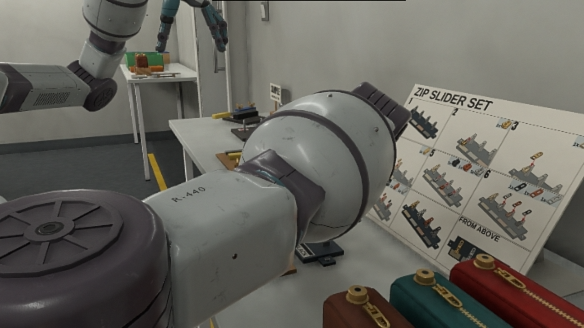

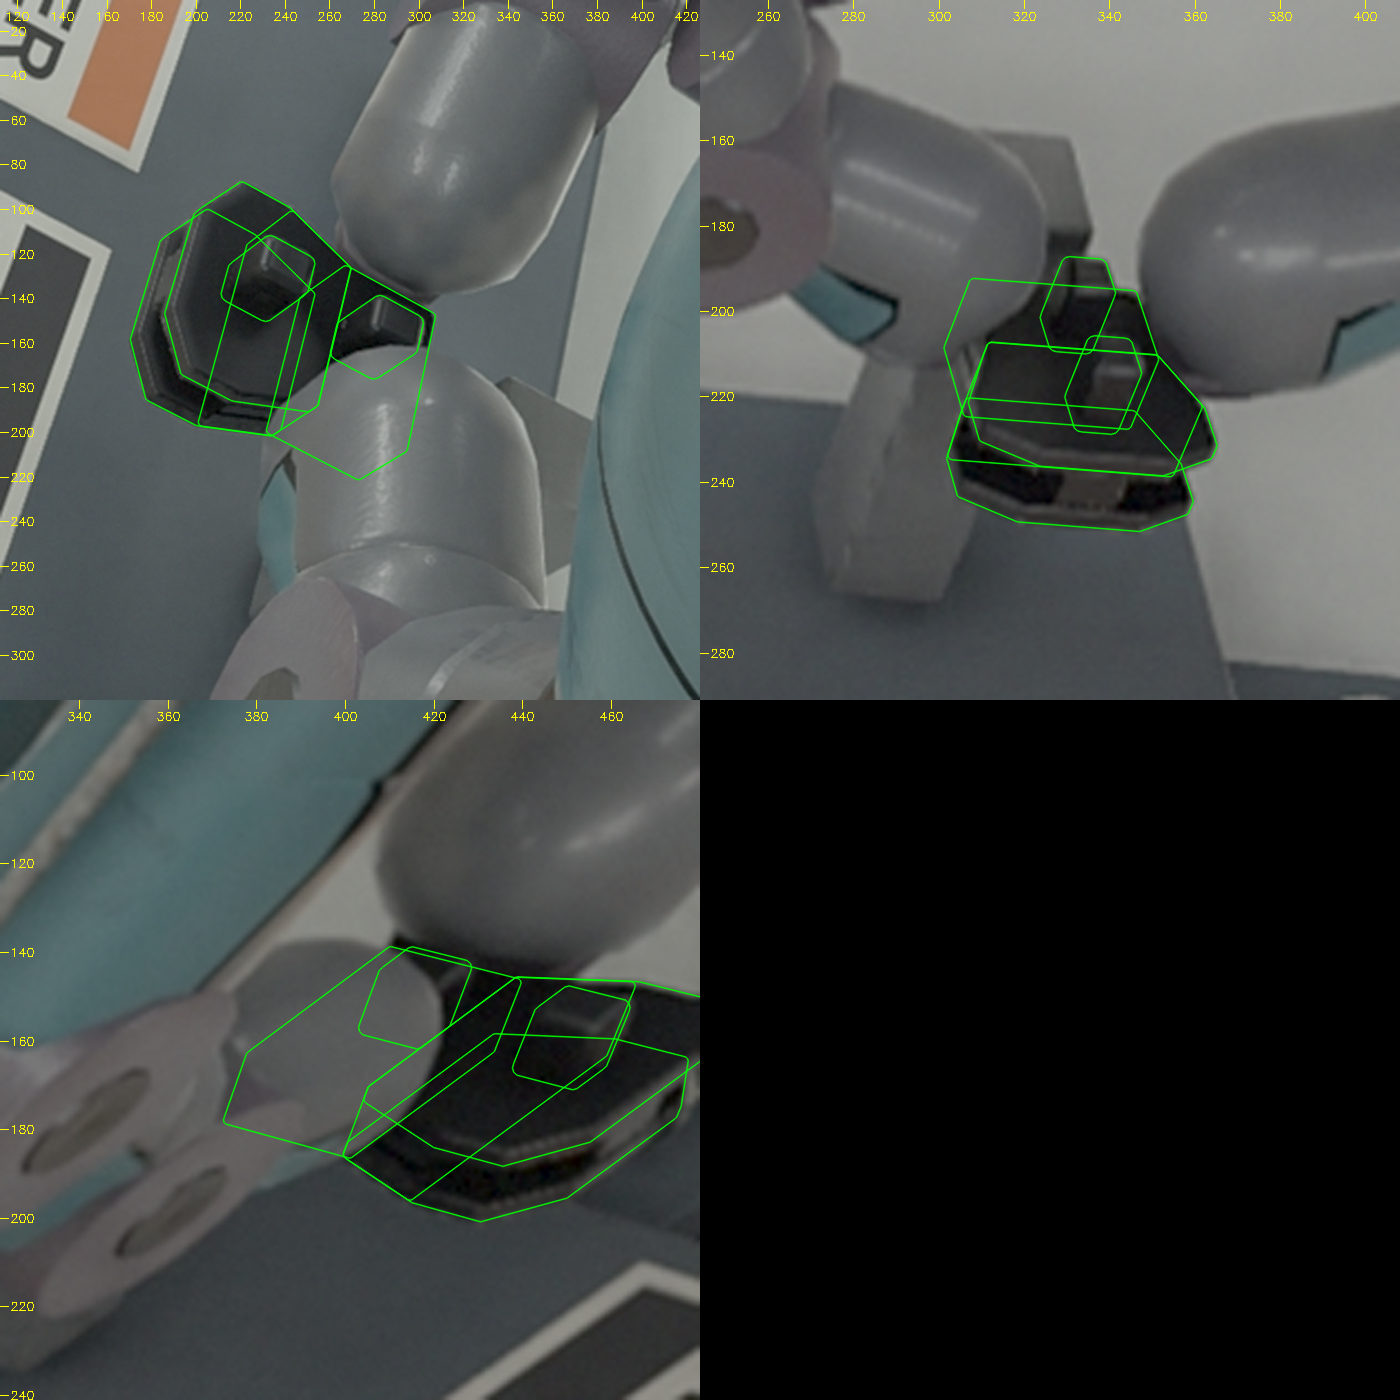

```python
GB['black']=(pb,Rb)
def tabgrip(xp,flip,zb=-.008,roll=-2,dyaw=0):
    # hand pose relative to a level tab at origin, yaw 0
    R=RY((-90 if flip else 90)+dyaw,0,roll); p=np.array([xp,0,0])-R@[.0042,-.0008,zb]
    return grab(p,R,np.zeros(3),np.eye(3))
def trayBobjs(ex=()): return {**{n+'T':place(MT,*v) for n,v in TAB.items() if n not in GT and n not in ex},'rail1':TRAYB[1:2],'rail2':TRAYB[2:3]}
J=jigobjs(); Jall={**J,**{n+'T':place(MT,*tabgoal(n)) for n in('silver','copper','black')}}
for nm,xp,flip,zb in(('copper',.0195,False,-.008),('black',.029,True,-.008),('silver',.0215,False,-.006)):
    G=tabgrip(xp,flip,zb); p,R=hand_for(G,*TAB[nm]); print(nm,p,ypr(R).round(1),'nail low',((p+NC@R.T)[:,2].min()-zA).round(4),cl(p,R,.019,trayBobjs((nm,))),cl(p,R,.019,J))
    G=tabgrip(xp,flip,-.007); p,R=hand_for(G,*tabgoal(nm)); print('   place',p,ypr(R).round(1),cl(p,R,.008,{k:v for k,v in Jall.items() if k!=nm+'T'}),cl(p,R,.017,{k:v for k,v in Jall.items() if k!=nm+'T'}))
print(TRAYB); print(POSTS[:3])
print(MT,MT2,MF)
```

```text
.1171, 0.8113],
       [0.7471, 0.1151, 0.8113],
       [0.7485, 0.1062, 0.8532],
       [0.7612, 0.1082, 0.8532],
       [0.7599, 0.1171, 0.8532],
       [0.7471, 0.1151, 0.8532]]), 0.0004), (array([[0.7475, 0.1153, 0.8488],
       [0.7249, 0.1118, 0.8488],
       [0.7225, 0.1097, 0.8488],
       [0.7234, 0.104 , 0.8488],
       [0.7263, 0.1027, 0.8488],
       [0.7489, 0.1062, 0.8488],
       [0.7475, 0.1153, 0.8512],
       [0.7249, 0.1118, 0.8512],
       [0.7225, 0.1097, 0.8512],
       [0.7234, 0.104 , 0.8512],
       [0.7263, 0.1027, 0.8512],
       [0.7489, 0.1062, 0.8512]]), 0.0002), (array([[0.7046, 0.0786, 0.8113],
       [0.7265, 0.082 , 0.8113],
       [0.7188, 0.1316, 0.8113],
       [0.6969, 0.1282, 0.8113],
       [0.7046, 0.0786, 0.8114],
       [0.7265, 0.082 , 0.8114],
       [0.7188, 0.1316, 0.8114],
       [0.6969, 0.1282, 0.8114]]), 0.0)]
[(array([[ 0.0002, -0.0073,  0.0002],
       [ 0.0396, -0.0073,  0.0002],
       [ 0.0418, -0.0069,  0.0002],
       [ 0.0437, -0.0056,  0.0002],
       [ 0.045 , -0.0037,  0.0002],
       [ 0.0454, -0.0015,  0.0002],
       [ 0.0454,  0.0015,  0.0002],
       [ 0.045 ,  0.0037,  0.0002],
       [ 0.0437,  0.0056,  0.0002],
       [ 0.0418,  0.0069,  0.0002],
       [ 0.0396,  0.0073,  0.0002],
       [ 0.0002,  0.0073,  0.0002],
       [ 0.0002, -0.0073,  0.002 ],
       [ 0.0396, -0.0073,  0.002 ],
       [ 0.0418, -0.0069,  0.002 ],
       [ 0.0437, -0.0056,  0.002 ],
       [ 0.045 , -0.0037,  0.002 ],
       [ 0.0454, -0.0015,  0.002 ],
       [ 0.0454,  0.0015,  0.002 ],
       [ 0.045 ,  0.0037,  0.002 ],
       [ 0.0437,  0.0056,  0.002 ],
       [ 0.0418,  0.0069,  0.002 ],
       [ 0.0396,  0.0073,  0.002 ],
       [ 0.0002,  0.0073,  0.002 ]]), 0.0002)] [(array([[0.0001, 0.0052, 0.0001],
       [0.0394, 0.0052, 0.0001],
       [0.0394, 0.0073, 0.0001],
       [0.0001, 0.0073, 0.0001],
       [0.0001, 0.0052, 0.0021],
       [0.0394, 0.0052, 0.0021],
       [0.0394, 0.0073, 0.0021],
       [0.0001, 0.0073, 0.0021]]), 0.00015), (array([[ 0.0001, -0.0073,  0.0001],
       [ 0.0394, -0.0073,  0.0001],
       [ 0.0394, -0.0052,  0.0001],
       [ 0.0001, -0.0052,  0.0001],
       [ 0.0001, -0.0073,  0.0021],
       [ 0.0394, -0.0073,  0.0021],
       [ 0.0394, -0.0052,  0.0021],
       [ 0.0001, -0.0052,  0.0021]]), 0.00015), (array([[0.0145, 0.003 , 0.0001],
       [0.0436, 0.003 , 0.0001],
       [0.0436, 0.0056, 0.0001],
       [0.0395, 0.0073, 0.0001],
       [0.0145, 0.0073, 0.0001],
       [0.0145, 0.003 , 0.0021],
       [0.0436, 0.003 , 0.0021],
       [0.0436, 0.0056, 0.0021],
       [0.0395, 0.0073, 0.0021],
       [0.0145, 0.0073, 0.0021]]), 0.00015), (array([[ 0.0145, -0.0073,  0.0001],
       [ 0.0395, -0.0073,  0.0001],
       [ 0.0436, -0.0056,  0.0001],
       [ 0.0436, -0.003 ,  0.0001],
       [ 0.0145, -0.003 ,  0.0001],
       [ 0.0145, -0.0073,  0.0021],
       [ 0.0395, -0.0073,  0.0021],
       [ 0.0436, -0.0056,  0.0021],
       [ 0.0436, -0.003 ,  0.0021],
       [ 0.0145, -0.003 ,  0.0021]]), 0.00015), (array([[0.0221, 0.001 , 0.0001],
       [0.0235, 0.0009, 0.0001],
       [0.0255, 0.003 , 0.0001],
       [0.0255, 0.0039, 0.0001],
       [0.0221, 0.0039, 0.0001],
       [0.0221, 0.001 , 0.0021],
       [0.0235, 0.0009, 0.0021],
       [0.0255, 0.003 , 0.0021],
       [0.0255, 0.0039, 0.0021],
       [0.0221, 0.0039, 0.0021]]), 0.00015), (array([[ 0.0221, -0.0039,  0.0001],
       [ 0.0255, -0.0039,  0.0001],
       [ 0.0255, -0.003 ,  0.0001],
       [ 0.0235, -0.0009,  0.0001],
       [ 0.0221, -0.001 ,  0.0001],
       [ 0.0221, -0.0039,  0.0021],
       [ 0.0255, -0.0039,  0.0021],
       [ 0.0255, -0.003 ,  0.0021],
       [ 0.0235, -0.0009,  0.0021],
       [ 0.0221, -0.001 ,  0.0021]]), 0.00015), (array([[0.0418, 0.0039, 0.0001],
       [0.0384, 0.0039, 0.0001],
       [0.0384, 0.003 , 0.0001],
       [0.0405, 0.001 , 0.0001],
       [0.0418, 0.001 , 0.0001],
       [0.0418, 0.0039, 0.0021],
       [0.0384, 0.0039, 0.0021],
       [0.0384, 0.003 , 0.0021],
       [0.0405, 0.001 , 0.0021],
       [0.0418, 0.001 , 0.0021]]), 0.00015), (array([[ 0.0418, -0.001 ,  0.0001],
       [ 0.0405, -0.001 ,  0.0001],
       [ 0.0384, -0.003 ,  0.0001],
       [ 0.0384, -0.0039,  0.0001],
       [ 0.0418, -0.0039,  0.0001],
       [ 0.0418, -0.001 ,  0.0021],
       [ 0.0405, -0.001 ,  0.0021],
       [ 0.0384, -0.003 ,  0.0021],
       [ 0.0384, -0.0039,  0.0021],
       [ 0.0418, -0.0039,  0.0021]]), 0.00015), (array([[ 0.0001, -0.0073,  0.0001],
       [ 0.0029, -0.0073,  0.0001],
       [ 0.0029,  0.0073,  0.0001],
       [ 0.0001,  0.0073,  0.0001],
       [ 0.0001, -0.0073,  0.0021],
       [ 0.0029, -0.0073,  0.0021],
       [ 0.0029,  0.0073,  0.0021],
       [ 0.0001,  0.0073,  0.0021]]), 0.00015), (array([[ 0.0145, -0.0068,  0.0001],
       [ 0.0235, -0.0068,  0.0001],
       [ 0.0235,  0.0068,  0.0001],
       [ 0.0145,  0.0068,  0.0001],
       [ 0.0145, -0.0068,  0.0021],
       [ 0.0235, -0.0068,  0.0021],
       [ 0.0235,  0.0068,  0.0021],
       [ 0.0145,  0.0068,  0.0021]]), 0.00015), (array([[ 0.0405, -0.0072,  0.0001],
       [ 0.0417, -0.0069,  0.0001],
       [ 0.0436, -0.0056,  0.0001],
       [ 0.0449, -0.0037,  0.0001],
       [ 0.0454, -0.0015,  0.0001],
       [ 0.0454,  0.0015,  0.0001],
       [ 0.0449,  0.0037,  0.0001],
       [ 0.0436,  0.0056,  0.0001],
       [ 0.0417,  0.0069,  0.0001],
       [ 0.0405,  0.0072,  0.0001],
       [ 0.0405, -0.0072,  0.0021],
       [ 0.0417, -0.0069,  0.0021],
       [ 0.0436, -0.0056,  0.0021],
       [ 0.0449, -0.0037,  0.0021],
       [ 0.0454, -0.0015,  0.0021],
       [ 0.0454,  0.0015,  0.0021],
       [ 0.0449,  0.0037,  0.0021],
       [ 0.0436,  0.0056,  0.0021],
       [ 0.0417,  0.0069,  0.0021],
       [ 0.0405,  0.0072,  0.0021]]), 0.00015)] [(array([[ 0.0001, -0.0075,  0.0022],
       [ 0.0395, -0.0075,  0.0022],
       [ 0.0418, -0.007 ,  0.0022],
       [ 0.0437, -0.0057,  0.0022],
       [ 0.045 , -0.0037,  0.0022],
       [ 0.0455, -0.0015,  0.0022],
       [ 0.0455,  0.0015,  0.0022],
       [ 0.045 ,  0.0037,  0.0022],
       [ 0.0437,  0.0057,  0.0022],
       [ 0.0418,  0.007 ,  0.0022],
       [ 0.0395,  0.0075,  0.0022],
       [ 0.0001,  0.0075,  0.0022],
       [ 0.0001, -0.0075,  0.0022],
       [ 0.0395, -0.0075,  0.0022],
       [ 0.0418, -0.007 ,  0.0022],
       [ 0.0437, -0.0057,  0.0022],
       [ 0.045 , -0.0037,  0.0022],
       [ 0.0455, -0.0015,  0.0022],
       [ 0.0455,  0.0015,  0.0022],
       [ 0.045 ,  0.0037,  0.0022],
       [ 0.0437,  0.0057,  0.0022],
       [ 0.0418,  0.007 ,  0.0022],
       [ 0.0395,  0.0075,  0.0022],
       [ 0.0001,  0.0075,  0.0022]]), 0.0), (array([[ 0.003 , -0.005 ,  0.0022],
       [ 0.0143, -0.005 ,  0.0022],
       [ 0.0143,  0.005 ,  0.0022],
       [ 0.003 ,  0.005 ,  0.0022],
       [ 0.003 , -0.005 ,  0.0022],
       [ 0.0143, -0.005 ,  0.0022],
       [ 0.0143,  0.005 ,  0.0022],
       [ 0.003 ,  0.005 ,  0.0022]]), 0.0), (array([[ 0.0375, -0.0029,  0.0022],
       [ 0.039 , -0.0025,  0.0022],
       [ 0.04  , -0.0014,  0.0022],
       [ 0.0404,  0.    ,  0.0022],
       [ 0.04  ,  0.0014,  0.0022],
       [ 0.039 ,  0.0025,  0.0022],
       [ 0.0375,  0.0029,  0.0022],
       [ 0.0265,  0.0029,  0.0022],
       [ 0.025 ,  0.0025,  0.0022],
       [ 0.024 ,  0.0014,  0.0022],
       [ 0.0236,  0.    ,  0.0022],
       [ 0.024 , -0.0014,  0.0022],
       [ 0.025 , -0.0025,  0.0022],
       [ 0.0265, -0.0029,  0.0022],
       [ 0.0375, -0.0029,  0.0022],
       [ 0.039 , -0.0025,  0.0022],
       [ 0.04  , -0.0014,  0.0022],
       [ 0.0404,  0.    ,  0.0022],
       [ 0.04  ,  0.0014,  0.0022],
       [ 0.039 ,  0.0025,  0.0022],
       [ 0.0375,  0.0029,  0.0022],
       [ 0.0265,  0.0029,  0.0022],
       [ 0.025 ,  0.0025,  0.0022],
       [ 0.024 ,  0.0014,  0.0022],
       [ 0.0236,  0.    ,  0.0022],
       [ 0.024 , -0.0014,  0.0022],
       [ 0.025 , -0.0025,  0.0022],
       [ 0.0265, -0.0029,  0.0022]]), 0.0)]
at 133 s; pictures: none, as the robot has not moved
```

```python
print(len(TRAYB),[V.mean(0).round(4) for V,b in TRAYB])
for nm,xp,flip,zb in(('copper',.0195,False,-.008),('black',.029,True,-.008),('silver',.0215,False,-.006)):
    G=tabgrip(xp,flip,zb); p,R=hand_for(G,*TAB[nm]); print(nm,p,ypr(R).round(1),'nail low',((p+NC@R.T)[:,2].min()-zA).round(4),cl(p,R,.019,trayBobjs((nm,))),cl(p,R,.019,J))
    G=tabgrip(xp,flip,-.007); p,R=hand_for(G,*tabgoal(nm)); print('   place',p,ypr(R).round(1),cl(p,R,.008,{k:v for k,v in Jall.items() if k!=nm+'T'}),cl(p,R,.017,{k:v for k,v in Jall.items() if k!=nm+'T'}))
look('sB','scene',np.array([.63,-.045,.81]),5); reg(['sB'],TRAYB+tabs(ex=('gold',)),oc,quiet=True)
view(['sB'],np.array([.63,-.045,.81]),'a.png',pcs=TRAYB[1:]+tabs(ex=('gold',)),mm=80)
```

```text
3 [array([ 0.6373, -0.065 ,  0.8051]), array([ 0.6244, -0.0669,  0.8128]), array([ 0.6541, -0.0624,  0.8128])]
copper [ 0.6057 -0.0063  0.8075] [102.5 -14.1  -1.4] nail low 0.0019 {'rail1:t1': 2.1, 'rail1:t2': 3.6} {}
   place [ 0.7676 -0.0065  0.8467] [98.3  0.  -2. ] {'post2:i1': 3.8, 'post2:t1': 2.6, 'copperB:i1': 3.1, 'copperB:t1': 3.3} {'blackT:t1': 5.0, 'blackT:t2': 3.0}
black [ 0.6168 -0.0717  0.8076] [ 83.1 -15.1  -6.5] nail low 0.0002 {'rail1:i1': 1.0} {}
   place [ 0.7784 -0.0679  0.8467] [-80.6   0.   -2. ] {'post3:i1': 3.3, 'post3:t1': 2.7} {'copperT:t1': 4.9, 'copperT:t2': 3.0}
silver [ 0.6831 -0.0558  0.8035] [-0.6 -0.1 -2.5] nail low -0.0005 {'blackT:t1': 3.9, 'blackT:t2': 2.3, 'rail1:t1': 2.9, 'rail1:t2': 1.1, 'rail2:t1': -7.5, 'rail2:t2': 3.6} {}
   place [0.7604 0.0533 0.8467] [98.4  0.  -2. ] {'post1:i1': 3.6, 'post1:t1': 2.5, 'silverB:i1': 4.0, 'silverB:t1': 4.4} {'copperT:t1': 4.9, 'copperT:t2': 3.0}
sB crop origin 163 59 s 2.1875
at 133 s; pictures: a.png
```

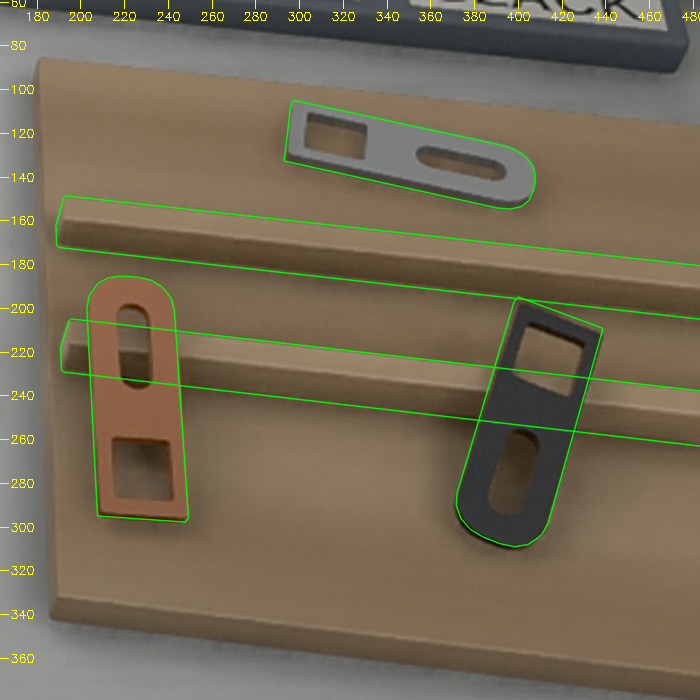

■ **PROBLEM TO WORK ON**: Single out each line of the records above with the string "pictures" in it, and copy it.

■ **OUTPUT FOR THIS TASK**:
at 133 s; pictures: none, as the robot has not moved
at 133 s; pictures: a.png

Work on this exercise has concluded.